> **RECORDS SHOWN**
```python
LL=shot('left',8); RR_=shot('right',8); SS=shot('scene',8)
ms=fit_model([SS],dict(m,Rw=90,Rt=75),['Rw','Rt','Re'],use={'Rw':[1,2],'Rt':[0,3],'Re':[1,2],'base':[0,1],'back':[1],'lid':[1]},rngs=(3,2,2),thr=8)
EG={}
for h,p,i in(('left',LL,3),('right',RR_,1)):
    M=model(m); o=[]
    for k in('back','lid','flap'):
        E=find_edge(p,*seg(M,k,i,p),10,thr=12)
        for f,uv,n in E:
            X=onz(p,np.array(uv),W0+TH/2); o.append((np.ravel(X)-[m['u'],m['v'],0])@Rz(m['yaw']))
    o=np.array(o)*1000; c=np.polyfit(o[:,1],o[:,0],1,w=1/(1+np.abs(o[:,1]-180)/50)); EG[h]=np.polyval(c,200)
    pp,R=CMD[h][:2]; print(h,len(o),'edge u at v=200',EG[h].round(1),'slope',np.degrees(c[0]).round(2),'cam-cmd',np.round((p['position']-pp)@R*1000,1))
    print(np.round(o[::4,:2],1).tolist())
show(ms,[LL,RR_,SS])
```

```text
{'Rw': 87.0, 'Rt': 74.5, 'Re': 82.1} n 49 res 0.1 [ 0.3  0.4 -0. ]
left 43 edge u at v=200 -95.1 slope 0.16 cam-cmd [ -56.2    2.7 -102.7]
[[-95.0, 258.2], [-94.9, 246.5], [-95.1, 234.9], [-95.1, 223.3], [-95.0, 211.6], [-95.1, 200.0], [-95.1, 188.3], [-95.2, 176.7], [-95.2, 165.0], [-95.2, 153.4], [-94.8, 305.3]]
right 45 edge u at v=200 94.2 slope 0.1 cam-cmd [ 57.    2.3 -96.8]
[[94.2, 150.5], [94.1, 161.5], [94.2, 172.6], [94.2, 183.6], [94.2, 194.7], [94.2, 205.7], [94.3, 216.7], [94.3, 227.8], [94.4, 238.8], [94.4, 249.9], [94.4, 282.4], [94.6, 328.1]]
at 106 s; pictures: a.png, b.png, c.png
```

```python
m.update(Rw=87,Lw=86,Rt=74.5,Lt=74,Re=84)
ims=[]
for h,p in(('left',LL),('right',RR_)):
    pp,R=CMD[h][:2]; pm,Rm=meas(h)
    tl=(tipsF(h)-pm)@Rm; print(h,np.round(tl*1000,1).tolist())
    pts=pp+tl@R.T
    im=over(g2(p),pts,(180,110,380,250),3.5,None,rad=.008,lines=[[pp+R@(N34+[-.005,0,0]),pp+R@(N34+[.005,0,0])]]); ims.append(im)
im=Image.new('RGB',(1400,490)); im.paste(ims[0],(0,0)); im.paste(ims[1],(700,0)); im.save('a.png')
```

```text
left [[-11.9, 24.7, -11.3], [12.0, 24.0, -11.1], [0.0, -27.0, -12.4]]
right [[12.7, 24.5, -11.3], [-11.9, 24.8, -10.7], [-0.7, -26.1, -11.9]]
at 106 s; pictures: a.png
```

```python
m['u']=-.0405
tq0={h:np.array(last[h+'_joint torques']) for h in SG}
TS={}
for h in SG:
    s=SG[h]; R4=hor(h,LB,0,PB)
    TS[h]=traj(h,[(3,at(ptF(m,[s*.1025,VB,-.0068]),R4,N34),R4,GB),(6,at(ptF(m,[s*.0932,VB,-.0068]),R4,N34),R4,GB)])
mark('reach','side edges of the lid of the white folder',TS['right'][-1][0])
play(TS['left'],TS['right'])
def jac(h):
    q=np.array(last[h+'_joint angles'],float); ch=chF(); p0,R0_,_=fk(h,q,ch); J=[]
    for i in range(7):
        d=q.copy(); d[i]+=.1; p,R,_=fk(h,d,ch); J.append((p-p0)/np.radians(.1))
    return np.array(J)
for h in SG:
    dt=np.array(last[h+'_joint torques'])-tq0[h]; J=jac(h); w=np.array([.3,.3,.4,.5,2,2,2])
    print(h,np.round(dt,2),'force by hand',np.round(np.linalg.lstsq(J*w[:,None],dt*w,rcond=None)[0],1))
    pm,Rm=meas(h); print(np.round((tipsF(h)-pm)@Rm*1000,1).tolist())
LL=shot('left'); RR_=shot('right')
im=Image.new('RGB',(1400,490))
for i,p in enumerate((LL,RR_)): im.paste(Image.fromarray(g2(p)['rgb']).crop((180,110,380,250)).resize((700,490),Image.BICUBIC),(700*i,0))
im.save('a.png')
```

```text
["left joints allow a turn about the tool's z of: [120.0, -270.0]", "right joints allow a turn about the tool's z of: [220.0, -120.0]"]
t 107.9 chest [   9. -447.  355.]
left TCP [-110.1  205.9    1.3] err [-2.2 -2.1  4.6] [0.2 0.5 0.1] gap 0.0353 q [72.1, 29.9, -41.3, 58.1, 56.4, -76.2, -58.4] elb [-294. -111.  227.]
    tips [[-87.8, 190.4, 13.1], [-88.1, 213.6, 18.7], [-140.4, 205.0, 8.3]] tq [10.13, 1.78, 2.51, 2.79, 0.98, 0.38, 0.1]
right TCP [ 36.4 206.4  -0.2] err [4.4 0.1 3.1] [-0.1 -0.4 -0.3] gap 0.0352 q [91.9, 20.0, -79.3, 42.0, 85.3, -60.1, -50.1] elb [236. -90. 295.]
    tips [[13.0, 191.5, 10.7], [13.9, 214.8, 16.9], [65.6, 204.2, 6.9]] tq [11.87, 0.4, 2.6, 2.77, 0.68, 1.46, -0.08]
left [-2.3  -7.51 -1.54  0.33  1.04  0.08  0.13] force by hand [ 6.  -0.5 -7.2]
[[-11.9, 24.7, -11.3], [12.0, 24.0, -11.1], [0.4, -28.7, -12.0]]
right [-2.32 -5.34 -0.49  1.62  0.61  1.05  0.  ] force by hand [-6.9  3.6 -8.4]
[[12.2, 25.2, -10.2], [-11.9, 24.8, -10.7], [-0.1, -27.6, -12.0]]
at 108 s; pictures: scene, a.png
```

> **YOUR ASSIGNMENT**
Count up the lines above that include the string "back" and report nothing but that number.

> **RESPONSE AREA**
2